You may have noticed the developed countries’ increasing enthusiasm for having private finance substitute for their direct support as part of meeting the the promise of mobilizing US $100 billion per year by 2020.
This year, two US-hosted ministerial meetings and the pre-COP finance discussions focused almost exclusively on the role of private finance, whilst the glaring uncertainties around the provision of public finance were barely discussed. And the invitation letter from the COP presidency to today’s finance ministerial encourages civil society organisations to ‘present their own ideas on possible ways of mobilizing sources of finance in the private sector’ as if to silence calls on the urgent need to scale up public finance.
So you be the judge: are developed countries sliding back on their side of the bargain and using private finance to sidestep the need to increase public finance? Today’s Finance Ministerial is an opportunity to highlight that whilst private finance has a role to play in the global climate transition, it is not a substitute for scaling up crucially needed public support.

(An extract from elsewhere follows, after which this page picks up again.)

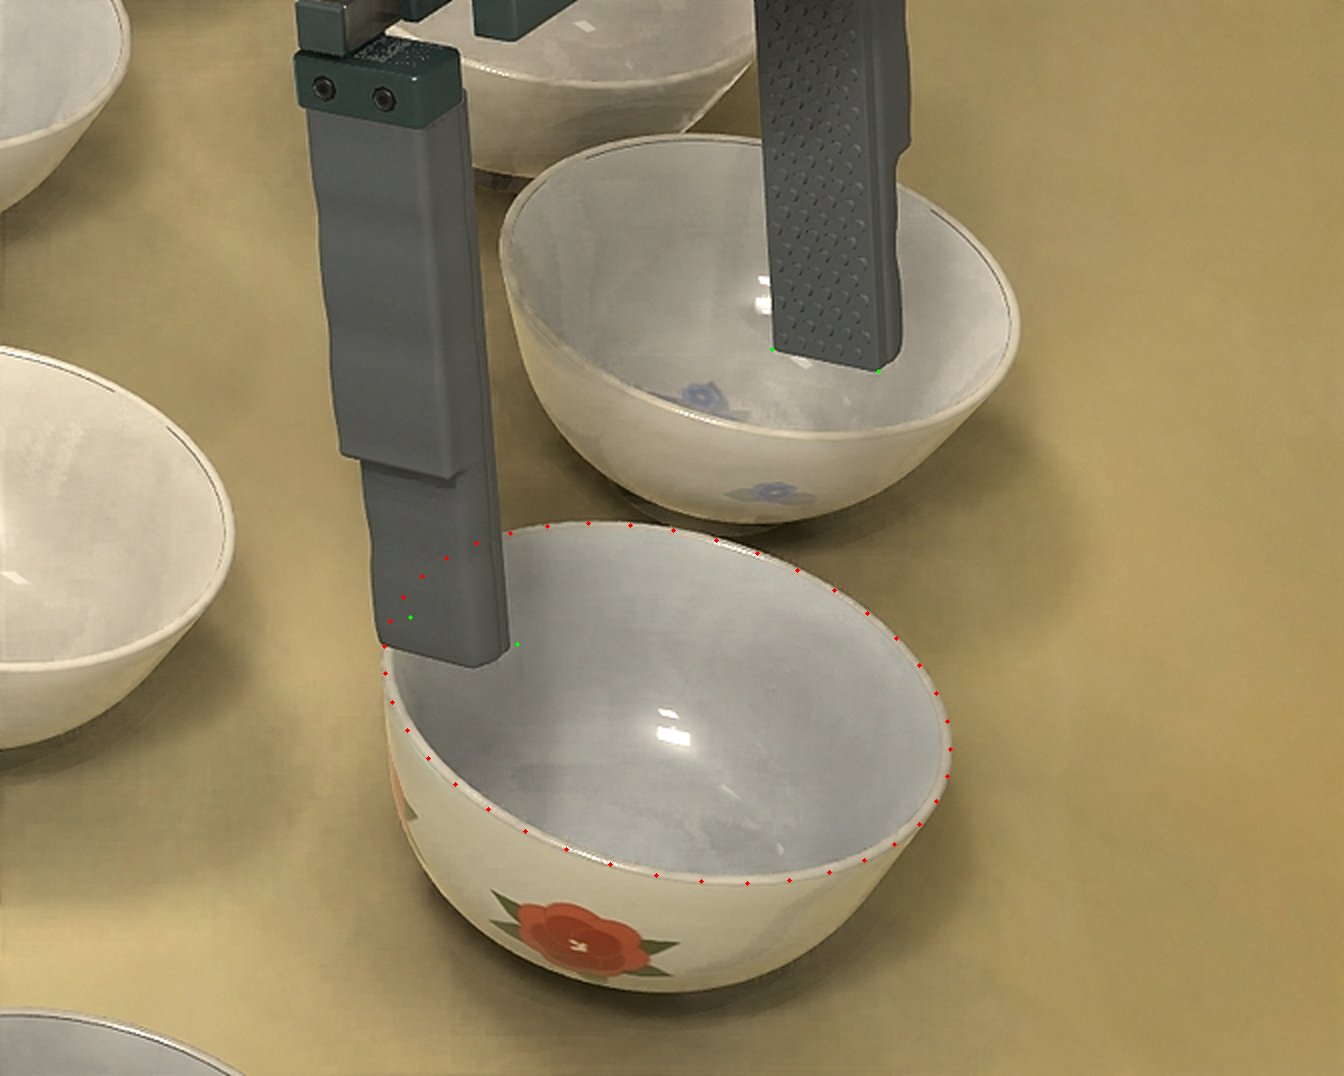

Public finance has a critical role to play in mitigation by helping to catalyse larger private investments,. The real need is estimated to exceed $1 trillion globally, if we are to limit the temperature increase below 2 degrees Celsius. Developed countries are kidding themselves if they think limiting the provision of public finance to a minor proportion of the $100 billion will leverage this scale of change. If we are serious, it’s obvious that far more than $100 billion in public finance is needed for mitigation alone. Now as for adaptation, the world’s poorest countries and communities will require public finance since private finance will favour mitigation. This will increase the already neglected adaptation gap in the world’s poorest countries.
Last month the US special climate envoy said, ‘No step change in overall levels of public funding from developed countries is likely to come anytime soon. The fiscal reality of the United States and other developed countries is not going to allow it’.

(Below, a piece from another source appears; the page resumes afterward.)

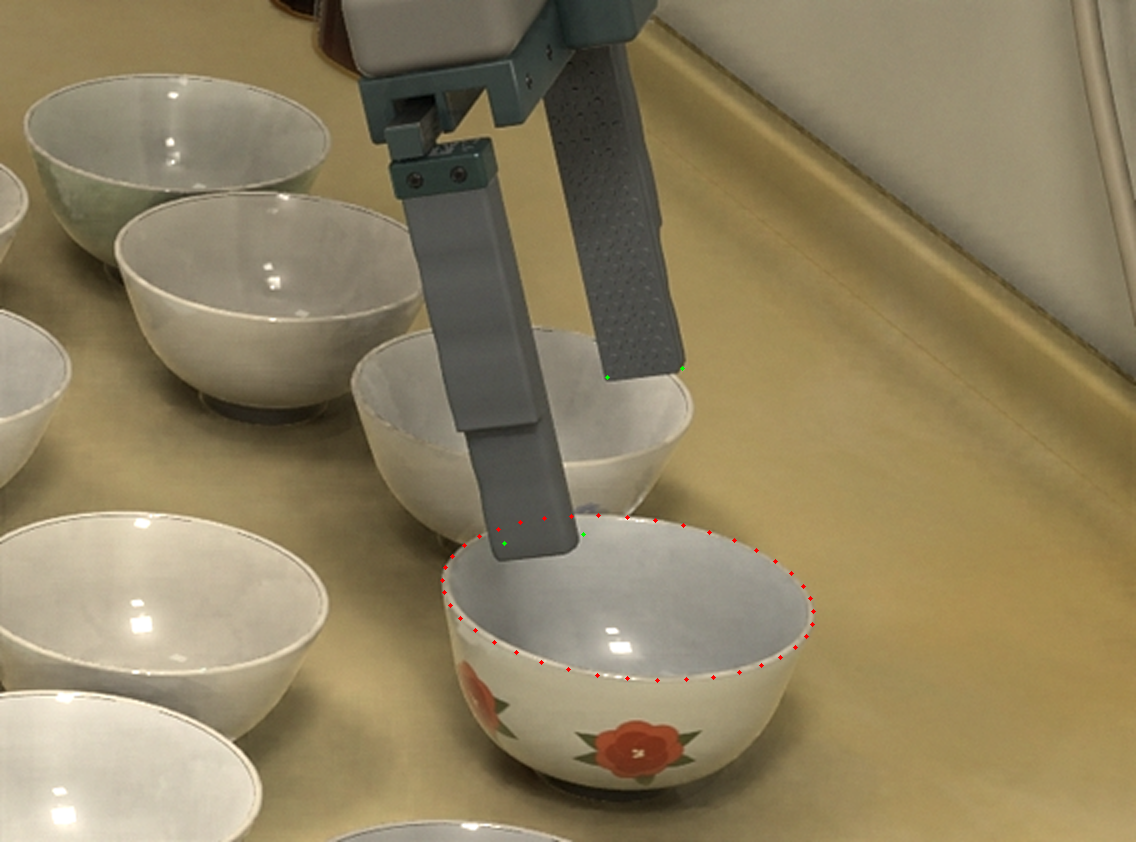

But let us remind the developed country Parties of three other ‘fiscal realities’. The first is the devastation caused by Typhoon Haiyan, which should serve as a wake-up call that scaled up public finance is vital to support resilience in the world’s most vulnerable countries.
The second is that developed countries are subsidising fossil fuel energy with by at least $58 billion each year, which could instead be channelled for international climate finance. The money is there, what’s lacking is the political will to drive solutions forward.
Finally, developed countries urgently need to grasp the reality that their myopic focus on private finance will not help build trust and momentum. Instead, failure to scale up public finance is a source of considerable unease among developing countries, and risks derailing an effective 2015 outcome.